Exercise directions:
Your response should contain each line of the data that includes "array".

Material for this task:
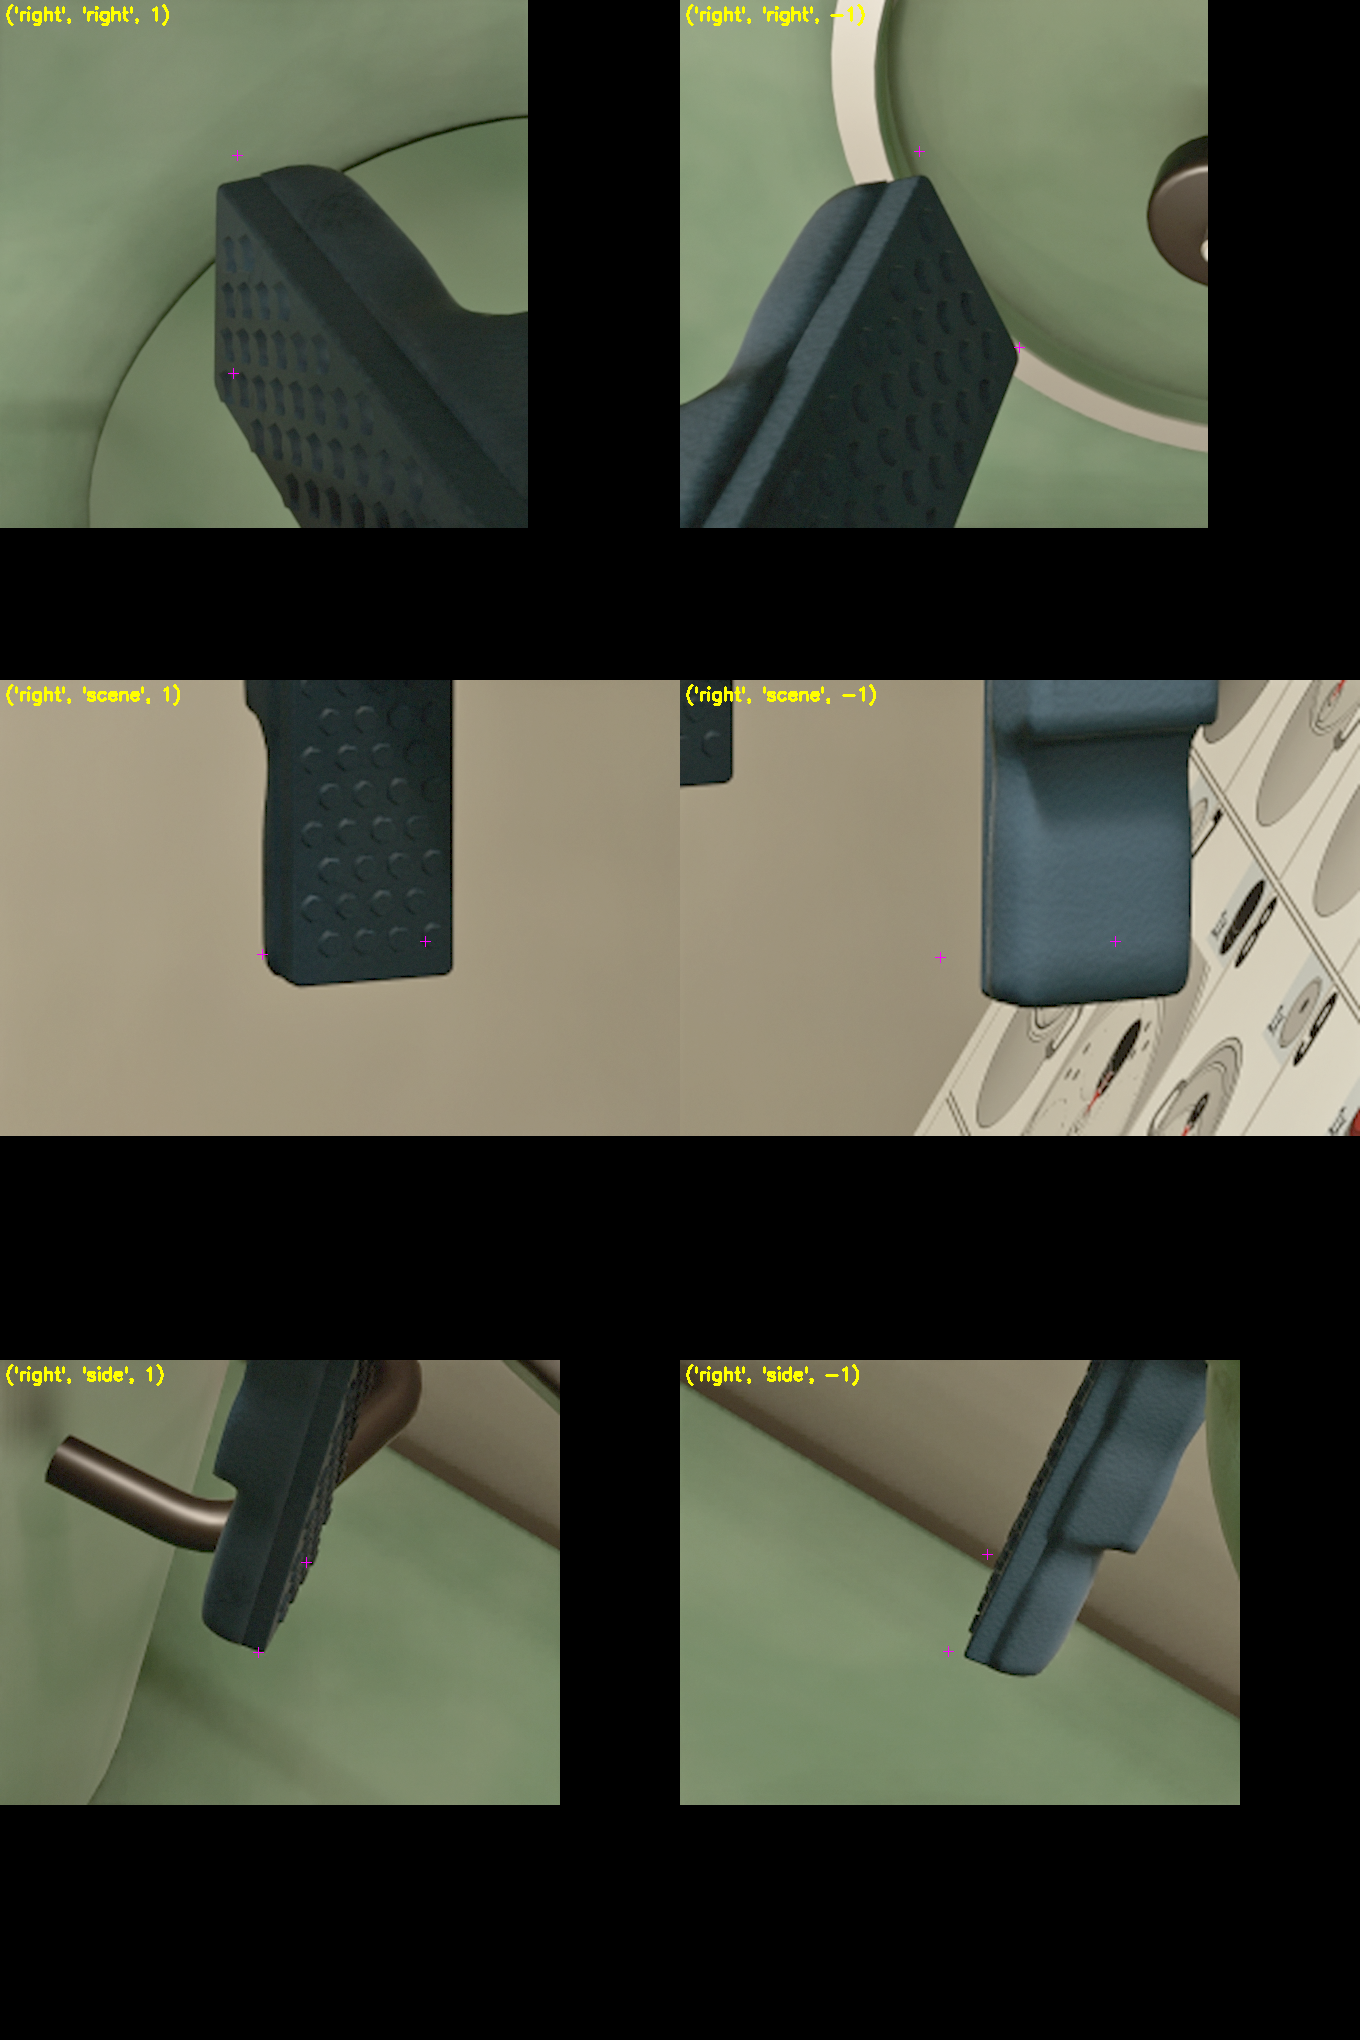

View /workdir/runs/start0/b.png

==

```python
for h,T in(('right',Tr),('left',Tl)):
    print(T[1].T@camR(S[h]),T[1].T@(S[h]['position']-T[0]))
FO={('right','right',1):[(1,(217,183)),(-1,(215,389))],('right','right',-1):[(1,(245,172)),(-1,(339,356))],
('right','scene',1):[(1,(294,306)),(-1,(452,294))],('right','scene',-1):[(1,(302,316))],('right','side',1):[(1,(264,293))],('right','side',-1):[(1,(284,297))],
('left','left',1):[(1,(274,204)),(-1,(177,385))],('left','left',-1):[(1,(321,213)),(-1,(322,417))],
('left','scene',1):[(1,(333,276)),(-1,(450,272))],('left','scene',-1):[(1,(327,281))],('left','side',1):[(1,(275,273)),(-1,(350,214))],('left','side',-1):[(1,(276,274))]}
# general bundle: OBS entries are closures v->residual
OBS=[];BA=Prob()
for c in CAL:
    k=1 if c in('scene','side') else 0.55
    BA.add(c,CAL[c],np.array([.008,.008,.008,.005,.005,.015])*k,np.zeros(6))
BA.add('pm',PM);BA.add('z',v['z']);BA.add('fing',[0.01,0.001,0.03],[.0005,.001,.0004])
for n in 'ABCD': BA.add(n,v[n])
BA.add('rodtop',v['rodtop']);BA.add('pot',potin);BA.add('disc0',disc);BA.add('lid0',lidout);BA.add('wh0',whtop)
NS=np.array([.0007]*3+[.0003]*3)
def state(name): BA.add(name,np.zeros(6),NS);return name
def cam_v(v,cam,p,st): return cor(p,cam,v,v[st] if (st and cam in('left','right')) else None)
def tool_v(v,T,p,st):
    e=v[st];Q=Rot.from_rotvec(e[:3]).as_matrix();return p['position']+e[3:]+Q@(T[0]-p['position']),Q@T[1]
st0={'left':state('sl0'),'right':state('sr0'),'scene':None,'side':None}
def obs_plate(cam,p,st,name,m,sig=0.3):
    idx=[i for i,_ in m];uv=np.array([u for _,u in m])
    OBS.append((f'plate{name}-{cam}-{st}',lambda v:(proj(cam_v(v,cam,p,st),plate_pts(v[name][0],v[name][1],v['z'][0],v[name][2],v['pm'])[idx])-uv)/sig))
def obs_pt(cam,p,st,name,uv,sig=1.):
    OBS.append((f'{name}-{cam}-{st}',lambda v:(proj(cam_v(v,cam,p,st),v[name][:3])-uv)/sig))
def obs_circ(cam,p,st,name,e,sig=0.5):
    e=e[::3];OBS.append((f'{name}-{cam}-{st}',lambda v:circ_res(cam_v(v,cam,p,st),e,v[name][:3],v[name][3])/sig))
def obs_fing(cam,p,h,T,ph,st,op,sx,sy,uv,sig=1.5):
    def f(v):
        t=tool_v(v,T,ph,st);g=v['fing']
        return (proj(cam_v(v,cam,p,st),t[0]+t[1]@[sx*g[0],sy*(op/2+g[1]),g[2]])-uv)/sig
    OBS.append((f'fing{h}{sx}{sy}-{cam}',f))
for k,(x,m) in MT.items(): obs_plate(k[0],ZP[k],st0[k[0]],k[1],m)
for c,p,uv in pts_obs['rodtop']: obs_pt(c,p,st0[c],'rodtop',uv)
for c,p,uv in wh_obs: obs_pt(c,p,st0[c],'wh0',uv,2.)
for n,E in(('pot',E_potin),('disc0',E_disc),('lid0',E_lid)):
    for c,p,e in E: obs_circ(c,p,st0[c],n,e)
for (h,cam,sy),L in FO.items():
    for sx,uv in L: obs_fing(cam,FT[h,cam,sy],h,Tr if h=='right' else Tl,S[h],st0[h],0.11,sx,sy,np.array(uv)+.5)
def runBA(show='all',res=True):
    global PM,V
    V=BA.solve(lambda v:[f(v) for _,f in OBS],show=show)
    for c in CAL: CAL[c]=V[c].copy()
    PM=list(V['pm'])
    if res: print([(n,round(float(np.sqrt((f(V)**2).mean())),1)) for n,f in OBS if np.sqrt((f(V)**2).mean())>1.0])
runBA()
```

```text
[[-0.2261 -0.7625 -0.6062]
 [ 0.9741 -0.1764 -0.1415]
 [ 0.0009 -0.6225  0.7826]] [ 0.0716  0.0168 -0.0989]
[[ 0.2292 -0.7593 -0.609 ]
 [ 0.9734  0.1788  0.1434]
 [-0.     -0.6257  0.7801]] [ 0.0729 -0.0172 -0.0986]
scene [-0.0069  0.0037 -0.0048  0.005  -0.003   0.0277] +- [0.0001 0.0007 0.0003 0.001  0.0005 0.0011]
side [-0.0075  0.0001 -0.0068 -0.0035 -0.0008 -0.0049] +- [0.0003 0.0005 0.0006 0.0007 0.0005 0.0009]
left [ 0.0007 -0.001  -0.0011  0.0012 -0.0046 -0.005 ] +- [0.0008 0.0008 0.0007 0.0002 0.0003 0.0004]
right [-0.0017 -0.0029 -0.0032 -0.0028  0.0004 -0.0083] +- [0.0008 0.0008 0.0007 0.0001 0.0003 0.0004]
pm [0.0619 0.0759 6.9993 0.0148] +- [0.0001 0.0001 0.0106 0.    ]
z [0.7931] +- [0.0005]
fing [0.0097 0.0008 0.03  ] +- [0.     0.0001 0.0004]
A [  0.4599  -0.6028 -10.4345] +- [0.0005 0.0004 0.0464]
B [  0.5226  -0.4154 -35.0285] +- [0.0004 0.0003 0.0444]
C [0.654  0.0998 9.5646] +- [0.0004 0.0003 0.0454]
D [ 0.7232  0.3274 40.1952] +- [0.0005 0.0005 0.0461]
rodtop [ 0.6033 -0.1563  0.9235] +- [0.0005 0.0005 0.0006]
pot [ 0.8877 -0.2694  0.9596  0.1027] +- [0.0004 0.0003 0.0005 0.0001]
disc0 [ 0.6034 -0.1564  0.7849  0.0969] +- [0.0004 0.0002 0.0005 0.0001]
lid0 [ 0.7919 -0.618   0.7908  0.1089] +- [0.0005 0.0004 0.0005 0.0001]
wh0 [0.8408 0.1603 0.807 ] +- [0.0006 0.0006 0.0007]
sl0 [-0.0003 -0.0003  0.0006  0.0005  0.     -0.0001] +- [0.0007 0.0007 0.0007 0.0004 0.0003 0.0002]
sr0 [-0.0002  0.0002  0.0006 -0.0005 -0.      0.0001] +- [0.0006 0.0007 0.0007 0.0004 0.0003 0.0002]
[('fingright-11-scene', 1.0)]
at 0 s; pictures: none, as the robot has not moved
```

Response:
    BA.add(c,CAL[c],np.array([.008,.008,.008,.005,.005,.015])*k,np.zeros(6))
NS=np.array([.0007]*3+[.0003]*3)
    idx=[i for i,_ in m];uv=np.array([u for _,u in m])
    for sx,uv in L: obs_fing(cam,FT[h,cam,sy],h,Tr if h=='right' else Tl,S[h],st0[h],0.11,sx,sy,np.array(uv)+.5)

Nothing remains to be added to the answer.